De geschiedenis van Nijmegen, dat zich graag uitroept tot oudste stad van Nederland, bevat wel meer geschiedenis die nep is. Een alom bekend voorbeeld van die nep is de bisschop van Nijmegen. Met de in de teksten genoemde stad Noviomagus bleek Noyon bedoeld te zijn en niet Nijmegen, waar immers nooit een bisschopszetel heeft bestaan.
In 1914 meende archeoloog Holwerda op de Kopse Hof het Oppidum Batavorum gevonden te hebben: ook nep.
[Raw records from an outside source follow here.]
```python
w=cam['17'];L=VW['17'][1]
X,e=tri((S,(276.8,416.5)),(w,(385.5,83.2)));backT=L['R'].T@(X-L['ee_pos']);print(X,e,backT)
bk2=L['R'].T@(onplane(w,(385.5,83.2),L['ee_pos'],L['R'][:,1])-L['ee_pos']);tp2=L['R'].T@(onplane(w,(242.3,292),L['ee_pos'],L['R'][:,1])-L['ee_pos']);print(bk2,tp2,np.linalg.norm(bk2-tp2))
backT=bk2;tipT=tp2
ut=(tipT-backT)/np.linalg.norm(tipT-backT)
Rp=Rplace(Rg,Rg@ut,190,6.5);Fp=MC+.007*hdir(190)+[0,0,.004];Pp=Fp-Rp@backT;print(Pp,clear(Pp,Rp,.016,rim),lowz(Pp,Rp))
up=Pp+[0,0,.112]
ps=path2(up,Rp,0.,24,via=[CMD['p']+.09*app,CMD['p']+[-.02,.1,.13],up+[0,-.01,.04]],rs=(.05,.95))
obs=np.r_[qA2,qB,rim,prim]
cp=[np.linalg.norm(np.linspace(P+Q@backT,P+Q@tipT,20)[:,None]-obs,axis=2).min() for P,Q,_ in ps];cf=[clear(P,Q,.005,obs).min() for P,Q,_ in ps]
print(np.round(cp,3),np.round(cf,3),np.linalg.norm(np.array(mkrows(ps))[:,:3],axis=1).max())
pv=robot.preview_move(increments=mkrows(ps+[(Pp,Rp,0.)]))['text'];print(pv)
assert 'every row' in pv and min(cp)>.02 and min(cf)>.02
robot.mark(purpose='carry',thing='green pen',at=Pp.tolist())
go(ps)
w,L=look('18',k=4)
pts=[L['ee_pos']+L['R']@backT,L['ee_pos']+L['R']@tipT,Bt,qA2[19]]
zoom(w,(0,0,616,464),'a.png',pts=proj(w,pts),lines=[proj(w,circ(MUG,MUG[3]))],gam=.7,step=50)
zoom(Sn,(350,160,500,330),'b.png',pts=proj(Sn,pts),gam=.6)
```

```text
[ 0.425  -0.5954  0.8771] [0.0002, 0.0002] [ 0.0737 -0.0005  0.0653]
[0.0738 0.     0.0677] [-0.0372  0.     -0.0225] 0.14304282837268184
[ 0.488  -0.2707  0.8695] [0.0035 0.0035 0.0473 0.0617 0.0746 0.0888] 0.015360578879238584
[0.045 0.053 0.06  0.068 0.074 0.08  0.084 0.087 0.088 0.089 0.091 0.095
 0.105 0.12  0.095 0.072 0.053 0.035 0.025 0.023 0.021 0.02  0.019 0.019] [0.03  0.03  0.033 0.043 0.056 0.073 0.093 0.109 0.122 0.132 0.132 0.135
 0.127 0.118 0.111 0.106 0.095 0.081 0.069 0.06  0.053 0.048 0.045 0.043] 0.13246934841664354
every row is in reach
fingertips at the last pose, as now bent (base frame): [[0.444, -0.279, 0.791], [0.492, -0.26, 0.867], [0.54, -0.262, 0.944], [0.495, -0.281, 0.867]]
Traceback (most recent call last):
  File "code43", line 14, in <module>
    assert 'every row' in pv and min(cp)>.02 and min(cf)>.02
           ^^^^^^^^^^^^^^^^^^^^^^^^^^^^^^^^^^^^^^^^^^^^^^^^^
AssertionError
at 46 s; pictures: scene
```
Archeoloog Willems verklaarde in 1989: We hebben op dit ogenblik zon 9000 vierkante meter van Holwerda\' s Oppidum Batavorum opgegraven, maar zoals eigenlijk wel te verwachten was: we hebben het niet gevonden.
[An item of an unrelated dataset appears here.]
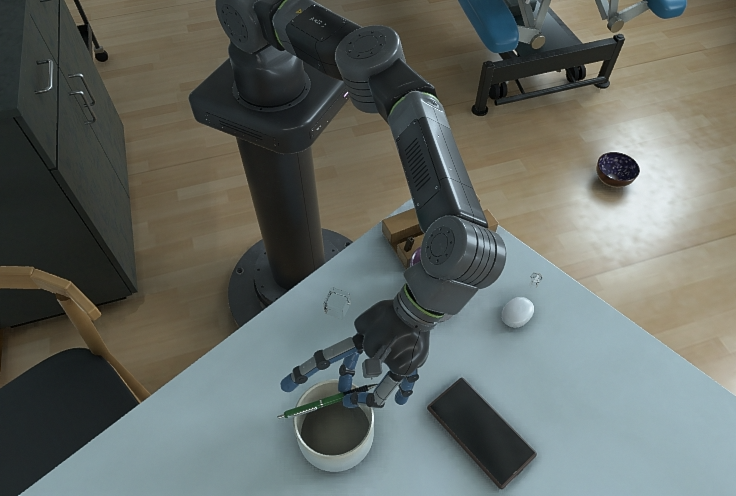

En als er hier al Bataven zijn geweest dan hoorden die bij een Romeins legeronderdeel! De Bataven, Karel de Grote, de Noormannen, en enkele bisschoppen van Noyon zijn door het verkeerd lezen en begrijpen van antieke teksten in Nijmegen terecht gekomen: allemaal nep dus.
Het gat van Nijmegen is in historische kring een algemeen bekend en erkend gegeven, dat door de archeologie onmiskenbaar wordt bevestigd. Na de Romeinse periode die voor Nijmegen eindigde rond 250 na Chr., komt pas in de 11de eeuw aantoonbaar weer wat bewoning op gang. Zelfs het
Bronnenboek van Nijmegen, uitgegeven door de eigen Universiteit, vertoont ondanks enkele grove blunders, sowieso al een gat van vijf eeuwen. Tussen 250 en 770 wordt er in dat Bronnenboek niets vermeld.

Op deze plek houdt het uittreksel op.